Nicolas Mailhot wrote:
> 
> Le Lun 15 décembre 2008 16:37, Richard Hughes a écrit :
> 
>> Next on my list are insane descriptions.
> 
> Specs files and most notably human-targeted text inside them are
> UTF-8. Please do not invent any broken application-side transcoding
> system. Writing correctly encoded text is the packager and translator
> responsability.
> 
+1

> If the fugly ASCII-zation some packagers use offends you,
> 1. write a best practices wiki page with recommended UTF-8 sequences
> 2. get it reviewed/approved by FPC and FESCO
> 3. open bugs for offending packages
> 4. get some broken-ASCII checks added to our package linting/review
> tools.
> 
Currently, I'm opposed to having a Guideline that mandates UTF-8 over
ASCII.  Description is an area almost completely left to the
maintainer's discretion (we've talked to the enlightenment maintainer
about taking out some of the marketing-speak but otherwise kept a pretty
much hands-off approach).

ASCii can be useful on the console whether the system is setup with a
utf-8 locale (which is our default, and therefore if we do mandate using
an encoding other than ASCii it's what we should use) or something more
limited (for instance, Asian countries still haven't settled on utf-8
everywhere.)

Note that this is an area where I'd change my stance if package
maintianers were to say that they want to have this sort of change.  I
just want to avoid alienating maintainers with conformance to this sort
of rule on descriptions without a higher return.
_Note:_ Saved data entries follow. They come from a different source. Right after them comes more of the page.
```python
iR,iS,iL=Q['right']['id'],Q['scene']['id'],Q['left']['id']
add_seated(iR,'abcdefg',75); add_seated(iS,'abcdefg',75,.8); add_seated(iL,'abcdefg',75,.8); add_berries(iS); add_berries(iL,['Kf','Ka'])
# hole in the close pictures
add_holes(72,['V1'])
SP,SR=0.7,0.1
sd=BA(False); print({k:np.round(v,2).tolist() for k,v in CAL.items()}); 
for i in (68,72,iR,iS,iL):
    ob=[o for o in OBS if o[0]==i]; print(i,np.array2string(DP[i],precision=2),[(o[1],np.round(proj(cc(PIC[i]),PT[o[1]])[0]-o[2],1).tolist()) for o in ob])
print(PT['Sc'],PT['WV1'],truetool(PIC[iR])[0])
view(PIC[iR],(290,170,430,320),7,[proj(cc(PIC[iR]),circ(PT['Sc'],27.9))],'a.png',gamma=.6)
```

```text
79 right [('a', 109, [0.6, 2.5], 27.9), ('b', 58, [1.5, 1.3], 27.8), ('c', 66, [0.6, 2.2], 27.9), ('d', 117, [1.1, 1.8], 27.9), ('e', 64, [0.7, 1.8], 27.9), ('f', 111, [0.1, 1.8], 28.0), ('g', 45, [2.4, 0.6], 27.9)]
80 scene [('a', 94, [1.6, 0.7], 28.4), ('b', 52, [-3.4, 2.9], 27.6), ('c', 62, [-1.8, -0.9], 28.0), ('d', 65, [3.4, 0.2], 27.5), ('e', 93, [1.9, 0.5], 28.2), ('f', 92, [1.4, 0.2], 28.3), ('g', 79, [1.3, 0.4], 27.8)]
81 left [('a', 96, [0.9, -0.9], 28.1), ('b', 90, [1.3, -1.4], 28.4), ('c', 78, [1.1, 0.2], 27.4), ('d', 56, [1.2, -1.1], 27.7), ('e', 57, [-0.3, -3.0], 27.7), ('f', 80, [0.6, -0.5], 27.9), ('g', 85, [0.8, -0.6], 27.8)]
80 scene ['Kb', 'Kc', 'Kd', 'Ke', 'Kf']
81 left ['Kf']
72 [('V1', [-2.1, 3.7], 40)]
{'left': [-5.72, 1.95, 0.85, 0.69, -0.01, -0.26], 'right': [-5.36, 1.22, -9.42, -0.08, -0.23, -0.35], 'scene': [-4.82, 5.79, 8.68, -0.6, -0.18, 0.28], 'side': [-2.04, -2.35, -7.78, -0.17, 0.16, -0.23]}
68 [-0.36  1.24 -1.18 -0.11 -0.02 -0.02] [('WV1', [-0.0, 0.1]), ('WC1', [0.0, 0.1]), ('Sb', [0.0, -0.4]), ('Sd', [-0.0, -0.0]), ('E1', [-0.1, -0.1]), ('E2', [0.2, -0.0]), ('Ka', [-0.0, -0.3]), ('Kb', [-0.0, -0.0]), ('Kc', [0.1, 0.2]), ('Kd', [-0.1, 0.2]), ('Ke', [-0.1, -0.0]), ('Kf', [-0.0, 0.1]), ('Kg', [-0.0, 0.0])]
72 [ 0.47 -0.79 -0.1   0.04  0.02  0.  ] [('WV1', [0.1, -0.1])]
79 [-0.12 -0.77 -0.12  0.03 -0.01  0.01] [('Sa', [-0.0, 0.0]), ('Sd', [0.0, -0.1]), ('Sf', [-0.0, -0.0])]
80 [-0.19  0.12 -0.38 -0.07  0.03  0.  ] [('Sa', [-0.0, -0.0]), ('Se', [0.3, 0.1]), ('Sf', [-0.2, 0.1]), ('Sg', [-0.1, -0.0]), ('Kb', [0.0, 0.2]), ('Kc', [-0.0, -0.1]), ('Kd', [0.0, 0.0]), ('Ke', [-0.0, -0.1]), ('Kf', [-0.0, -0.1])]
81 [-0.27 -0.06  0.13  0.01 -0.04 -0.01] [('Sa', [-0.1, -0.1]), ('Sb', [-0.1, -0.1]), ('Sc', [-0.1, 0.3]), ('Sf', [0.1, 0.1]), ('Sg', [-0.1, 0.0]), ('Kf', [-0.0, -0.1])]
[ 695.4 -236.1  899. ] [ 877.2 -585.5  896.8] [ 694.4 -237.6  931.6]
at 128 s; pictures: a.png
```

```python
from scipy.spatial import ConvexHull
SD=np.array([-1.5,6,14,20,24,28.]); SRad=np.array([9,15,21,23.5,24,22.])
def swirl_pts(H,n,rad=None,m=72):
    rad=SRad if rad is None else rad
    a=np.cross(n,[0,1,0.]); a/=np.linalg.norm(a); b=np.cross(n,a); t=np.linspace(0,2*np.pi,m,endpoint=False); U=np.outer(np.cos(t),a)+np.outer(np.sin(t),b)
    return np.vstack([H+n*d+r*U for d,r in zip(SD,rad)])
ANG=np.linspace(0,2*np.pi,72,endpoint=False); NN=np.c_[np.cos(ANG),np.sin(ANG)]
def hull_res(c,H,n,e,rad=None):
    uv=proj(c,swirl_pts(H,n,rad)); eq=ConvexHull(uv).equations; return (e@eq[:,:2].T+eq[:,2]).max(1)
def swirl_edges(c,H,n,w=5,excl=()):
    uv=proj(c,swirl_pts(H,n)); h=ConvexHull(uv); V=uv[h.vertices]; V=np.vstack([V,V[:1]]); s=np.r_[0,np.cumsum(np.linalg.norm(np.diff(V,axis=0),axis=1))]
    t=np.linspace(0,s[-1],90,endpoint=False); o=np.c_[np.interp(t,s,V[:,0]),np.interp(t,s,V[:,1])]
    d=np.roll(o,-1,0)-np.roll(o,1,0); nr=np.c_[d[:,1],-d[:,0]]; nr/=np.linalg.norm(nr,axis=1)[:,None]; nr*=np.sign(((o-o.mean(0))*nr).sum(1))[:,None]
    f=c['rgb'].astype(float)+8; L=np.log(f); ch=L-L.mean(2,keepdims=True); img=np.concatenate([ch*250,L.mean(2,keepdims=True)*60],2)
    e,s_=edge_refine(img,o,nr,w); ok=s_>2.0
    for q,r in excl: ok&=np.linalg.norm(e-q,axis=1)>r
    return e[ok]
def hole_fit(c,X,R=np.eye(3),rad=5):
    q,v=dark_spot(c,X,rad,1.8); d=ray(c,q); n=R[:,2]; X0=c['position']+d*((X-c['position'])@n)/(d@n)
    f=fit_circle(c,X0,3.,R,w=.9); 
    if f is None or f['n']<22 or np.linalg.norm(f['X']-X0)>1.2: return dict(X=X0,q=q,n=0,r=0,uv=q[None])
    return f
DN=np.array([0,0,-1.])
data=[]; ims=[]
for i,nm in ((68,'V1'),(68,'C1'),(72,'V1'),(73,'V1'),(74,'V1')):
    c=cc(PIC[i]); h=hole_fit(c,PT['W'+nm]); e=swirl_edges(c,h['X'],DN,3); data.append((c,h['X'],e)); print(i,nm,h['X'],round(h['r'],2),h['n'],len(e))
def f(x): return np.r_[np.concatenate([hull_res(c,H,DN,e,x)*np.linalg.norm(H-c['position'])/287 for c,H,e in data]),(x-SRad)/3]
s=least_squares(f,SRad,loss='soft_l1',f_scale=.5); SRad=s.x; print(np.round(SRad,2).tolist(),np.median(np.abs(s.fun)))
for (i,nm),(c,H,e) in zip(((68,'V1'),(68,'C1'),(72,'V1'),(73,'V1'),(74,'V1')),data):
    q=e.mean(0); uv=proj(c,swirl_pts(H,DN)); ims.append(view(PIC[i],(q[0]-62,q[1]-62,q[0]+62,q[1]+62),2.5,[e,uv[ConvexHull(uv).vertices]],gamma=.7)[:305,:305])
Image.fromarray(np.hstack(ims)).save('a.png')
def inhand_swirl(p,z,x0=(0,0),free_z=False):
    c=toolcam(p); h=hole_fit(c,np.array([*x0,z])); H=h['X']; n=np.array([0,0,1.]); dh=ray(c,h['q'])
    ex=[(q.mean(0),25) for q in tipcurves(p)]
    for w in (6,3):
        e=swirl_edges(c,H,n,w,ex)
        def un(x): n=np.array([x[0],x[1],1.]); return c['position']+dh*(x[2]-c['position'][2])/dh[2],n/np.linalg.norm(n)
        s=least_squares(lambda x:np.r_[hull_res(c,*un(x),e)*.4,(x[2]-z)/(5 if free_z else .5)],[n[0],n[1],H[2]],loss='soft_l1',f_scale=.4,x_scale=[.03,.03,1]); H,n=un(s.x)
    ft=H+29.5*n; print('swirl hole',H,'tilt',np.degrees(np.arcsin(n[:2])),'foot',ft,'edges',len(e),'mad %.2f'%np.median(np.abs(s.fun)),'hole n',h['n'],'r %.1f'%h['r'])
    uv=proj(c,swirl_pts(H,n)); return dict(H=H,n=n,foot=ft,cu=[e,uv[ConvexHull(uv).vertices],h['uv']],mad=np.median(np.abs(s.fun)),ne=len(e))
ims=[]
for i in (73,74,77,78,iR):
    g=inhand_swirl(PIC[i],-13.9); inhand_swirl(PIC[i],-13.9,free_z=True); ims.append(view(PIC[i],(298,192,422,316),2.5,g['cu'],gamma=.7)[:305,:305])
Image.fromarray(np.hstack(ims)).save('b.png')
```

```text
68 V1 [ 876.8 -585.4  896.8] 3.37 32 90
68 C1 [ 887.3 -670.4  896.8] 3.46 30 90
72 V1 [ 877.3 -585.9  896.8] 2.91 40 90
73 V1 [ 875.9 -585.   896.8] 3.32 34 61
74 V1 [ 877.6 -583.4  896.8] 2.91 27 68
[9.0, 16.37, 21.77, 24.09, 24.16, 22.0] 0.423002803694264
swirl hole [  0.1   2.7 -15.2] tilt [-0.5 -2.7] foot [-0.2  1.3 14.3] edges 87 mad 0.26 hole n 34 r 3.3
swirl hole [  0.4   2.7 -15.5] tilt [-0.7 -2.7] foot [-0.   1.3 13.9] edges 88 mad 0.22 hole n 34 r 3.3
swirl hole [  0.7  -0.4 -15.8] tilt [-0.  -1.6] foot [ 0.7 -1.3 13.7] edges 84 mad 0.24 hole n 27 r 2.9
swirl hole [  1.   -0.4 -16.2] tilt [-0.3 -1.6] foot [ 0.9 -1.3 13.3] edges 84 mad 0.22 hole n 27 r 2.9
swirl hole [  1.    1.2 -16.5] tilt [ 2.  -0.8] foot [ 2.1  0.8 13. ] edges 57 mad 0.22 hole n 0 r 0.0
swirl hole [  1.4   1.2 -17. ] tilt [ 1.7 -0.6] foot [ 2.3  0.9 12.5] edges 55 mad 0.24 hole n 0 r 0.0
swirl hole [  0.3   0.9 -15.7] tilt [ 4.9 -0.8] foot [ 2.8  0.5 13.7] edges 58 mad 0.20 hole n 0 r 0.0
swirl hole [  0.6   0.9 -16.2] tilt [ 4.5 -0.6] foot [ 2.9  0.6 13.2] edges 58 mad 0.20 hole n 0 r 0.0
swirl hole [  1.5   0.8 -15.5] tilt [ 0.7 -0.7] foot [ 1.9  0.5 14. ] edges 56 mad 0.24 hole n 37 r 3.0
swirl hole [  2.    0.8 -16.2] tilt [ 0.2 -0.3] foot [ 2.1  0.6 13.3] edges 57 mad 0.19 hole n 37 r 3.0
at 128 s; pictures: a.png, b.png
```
> This is how our guidelines process works, it's long and bureaucratic
> but it ensures everyone has its say and no gratuituous bikesheding is
> pushed on packagers.
> 
+1

>> Question 2: What's the maximum permitted length of a description?
> 
> What matters is not the description length but its quality and
> usefulness to users. Some domains use long descriptions, because the
> target audience expects them.
> 
+1

> Note that that because rpmlint insists on forcing 79 character
> line-wraps to help dumb terminal users, it's effectively impossible
> right now to get correct paragraph flow and breaks in descriptions
> (aye for optimizing the minority case at the expense of everyone
> else).
> 
If we were to mandate an encoding standard, we could make this work
similar to how various wikis and blogs take plain-text input and turn it
into formatted text.  Given my penchant for python, I like
ReStructuredText[1]_ for this but I'm sure we could get into a huge
flamewar over the right text-formatting language to use.